The second jury found Hiss guilty of two counts of perjury and on 25th January, 1950, he was sentenced to five years' imprisonment. The Secretary of State Dean Acheson, was asked later that day about the Hiss trial. He replied: "Mr. Hiss's case is before the courts, and I think it would be highly improper for me to discuss the legal aspects of the case, or the evidence, or anything to do with the case. I take it the purpose of your question was to bring something other than that out of me... I should like to make it clear to you that whatever the outcome of any appeal which Mr. Hiss or his lawyers may take in this case, I do not intend to turn my back on Alger Hiss. I think every person who has known Alger Hiss, or has served with him at any time, has upon his conscience the very serious task of deciding what his attitude is, and what his conduct should be. That must be done by each person, in the light of his own standards and his own principles... My friendship is not easily given, and not easily withdrawn."
Alger Hiss lost his license to practice law and his fear that "informal blackballing" would make it difficult for him to obtaining employment. As Alger later pointed out, that "Priscilla wanted us to flee the scenes of her torment. She suggested we change our names and try to get posts as teachers at some remote experimental school oblivious to public opinion." Hiss disagreed and wanted as much publicity as possible to show the world he had not given government secrets to the Soviets. As part of this campaign he published his memoirs, In the Court of Public Opinion (1957).

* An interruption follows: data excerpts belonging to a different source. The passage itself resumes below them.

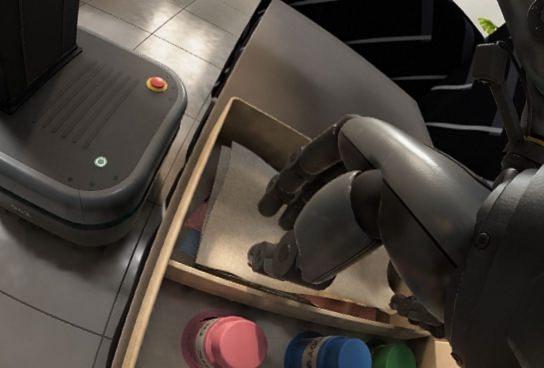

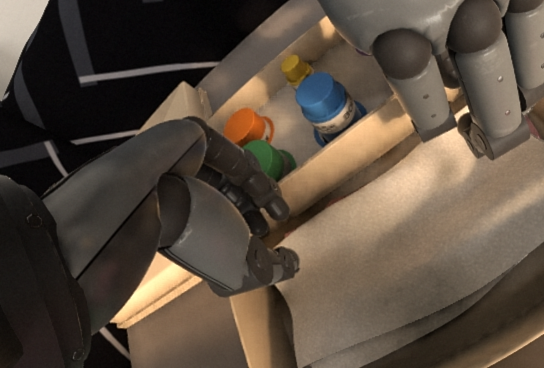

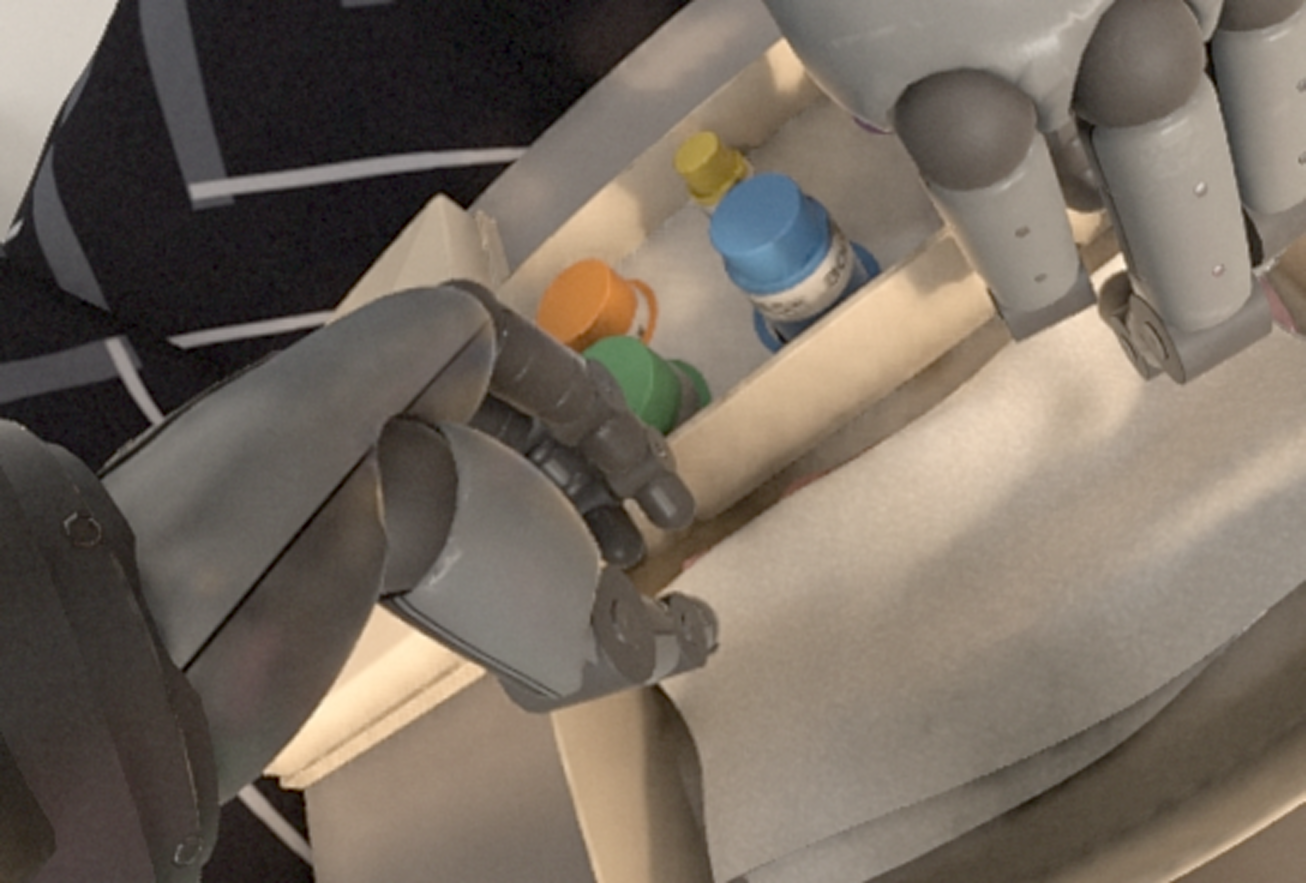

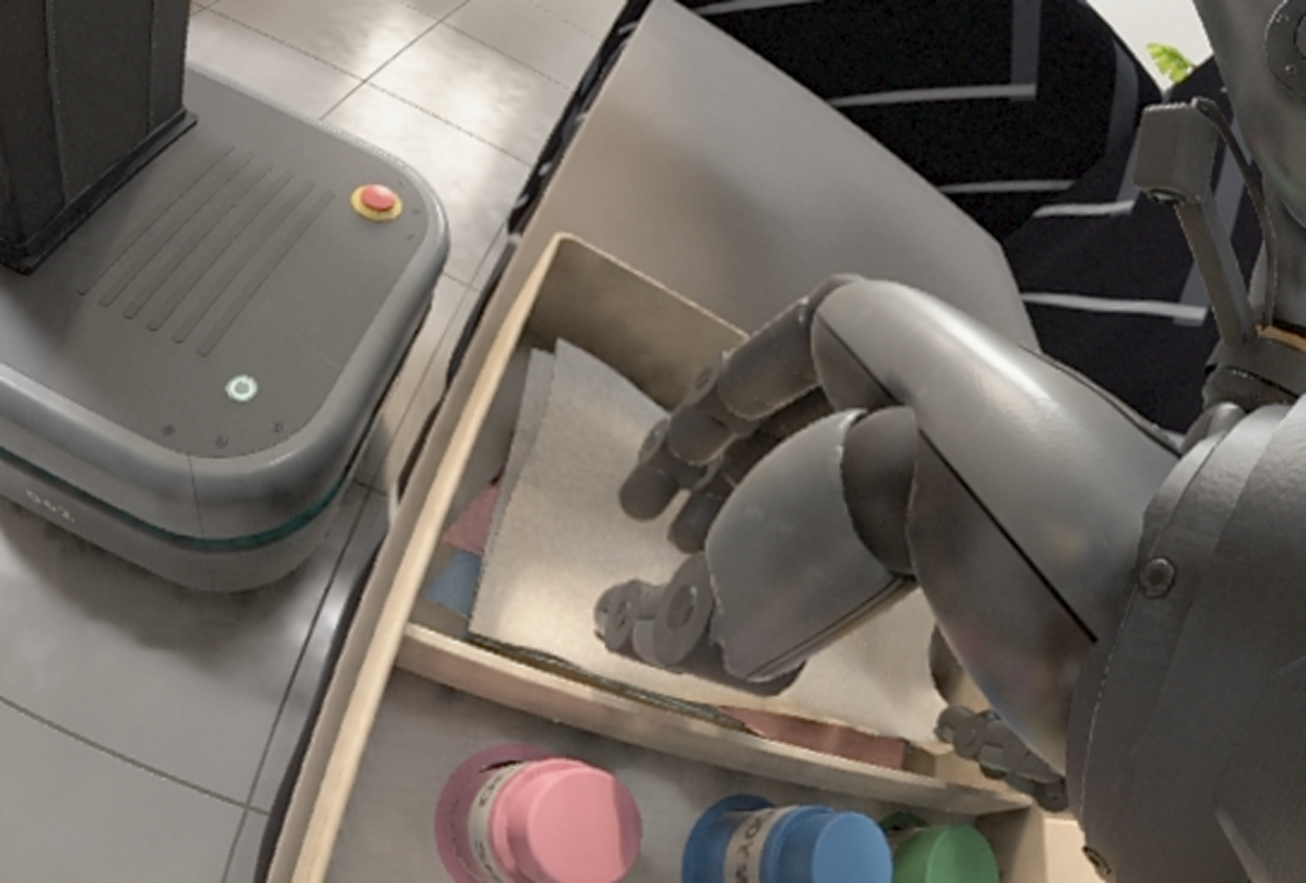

In 1957 Fred J. Cook was asked by Carey McWilliams, the editor of the Nation Magazine, to look into the Alger Hiss case. Cook replied: "My God, no, Carey. I think he's as guilty as hell. I wouldn't touch it with a ten-foot pole." Two weeks later McWilliams contacted Hiss again. "Look, I have a proposition to make you. I know how you feel about the case, but I've talked to a lot of people who I trust. They say if anybody looked hard at the evidence they'd have a different opinion. You're known as a fact man. Will you do this for me? No obligation. Will you at least look at the facts?"
Cook agreed and he later recalled that he changed his mind on the case after he examined the testimony of Whittaker Chambers. He later recalled: "Well, here was a guy who committed perjury so many times - admittedly so. I didn't see how anybody could trust anything he said. The typing process as he described it didn't make sense. Why would the Hisses spend all that time typing the documents when they supposedly had a whole system set up to photograph them? It was like that with the whole damn thing. When you looked at the government's case, it didn't make any sense down the line, anywhere. One after another as the arguments against Hiss fell apart, I realized I had been brainwashed by my own profession. Until then, I thought that if the story against him was generally accepted, then it had to be true. I should have known better, but I didn't."

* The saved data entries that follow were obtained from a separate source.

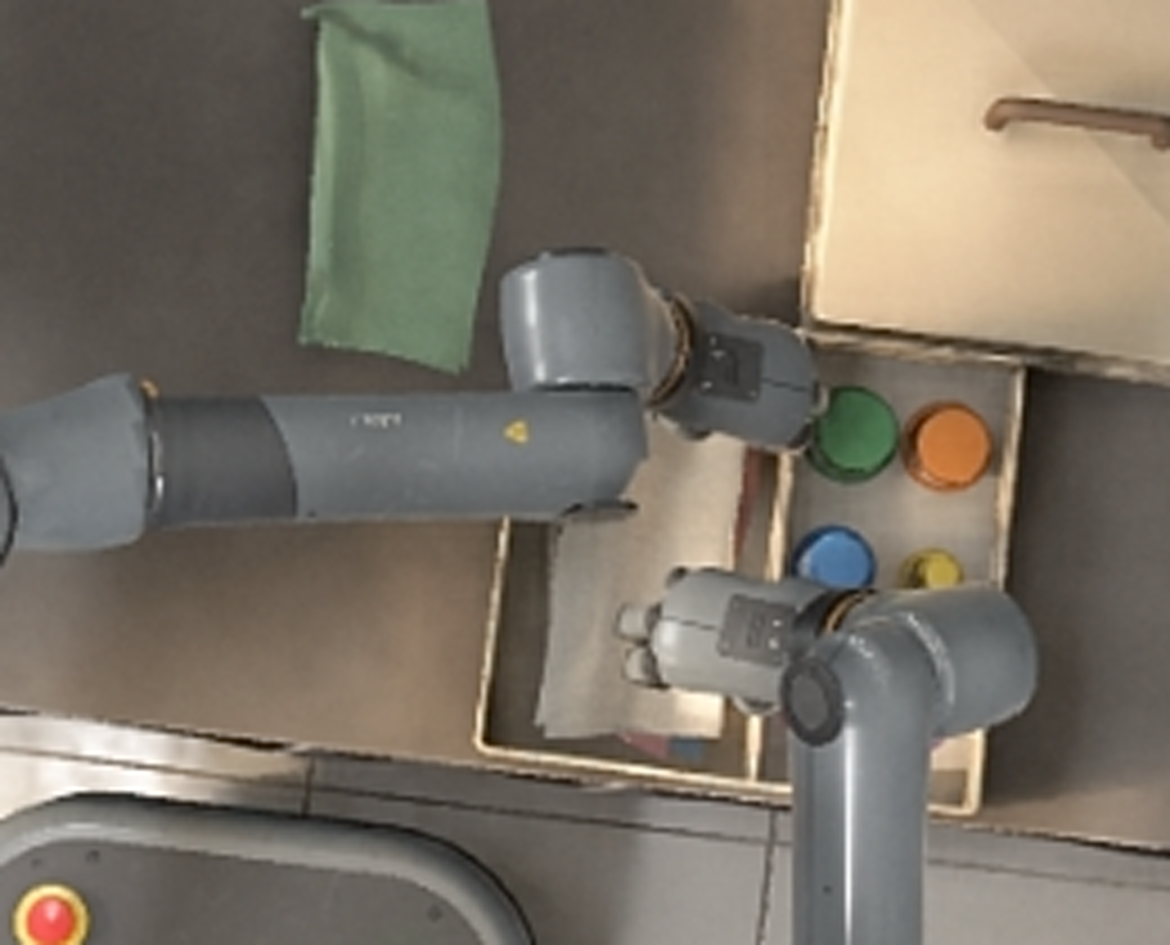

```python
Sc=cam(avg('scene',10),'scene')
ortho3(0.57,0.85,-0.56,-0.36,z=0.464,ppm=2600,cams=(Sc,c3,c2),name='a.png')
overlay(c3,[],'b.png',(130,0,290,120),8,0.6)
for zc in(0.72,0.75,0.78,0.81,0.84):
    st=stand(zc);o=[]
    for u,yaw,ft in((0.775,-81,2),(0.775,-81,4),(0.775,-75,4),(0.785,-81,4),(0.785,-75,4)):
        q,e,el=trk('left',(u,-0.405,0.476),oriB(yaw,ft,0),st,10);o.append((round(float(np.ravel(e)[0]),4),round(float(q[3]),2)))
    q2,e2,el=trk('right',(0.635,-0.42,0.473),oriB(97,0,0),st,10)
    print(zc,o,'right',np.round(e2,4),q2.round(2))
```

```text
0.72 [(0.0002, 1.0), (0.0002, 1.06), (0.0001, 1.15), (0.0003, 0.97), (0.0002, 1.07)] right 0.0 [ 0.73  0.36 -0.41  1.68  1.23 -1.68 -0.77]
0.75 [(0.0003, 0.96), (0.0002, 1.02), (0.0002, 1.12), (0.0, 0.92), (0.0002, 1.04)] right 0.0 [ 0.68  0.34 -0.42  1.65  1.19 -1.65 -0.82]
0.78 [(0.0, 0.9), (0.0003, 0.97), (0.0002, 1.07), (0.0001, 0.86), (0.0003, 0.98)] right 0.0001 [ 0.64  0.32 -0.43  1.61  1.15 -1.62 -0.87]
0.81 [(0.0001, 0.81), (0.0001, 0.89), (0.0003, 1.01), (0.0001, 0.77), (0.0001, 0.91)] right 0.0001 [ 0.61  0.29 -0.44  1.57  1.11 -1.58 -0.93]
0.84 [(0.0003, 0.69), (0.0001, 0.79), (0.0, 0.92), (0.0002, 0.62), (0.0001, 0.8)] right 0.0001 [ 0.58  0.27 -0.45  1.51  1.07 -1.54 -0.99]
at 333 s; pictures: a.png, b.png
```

Cook's article on Alger Hiss was published in Nation Magazine on 21st September, 1957. He argued that Hiss was a victim of McCarthyism and was not guilty of the accusations made by Whittaker Chambers who had accused Hiss of being a Soviet spy while working for the State Department. Hiss later commented: "It was the times. There was this great wave of hysteria about the great Russian communist menace, and I think the jury was susceptible to that. A lot of average people were. When you have an hysteria like that built in and bastards like Joe McCarthy are beating the drums, it affects the average person. They figure when there's smoke, there has to be fire."

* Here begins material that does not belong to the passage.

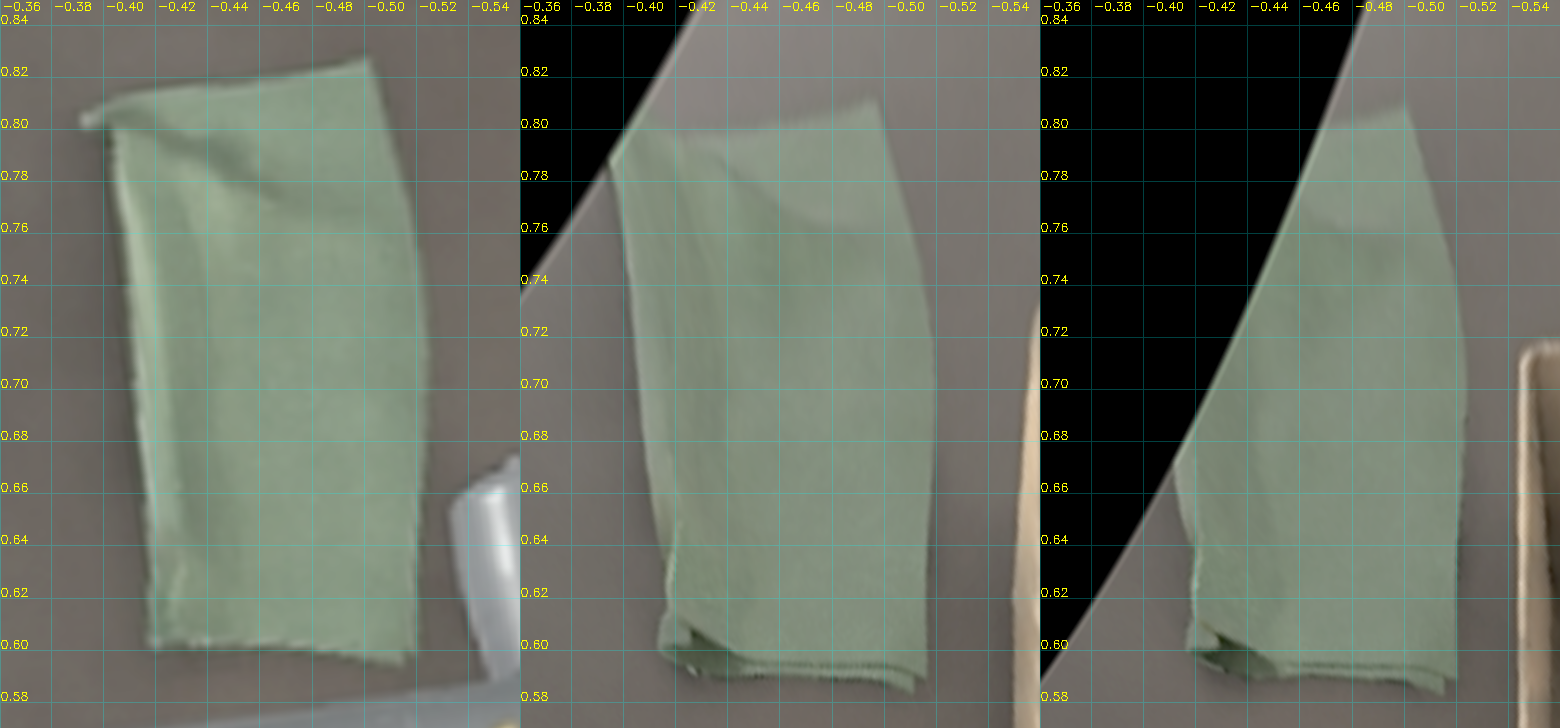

Cook argued that both the FBI and HUAC had political reasons for victimizing Hiss. He also suggested that the FBI would have had the resources to build a typewriter with a typeface that appeared to match that of the Hiss family. Hiss, Cook concluded, might have been "an American Dreyfus, framed at the highest level of justice for political advantage". Cook's book on the case, The Unfinished Story of Alger Hiss, appeared in 1958.
In 1971, the historian, Allen Weinstein, wrote an article where he argued that he was not convinced that Hiss was guilty, but doubted whether Hiss could be proven innocent given the evidence about the case that had thus far been made public. He suggested that a definitive understanding of the case would not be possible without the release of "the executive files of HUAC," "the relevant FBI records," and "the grand jury records." Weinstein contacted Hiss and he agreed for him to have access to his defense files. In 1972 he supported Weinstein's Freedom of Information suit to obtain FBI and Justice Department files on the case.
The journalist, John Chabot Smith published Algar Hiss: The True Story in 1976. In the book he argued that Hiss had been framed by Whittaker Chambers, who had typed the copies of the stolen documents himself. Smith claimed that in the spring of 1935 Chambers stayed at Hiss's "empty apartment" when it was "still full of its owner's furniture." Smith suggested that this included the Woodstock typewriter and therefore enabled him to use it to type up the stolen government documents."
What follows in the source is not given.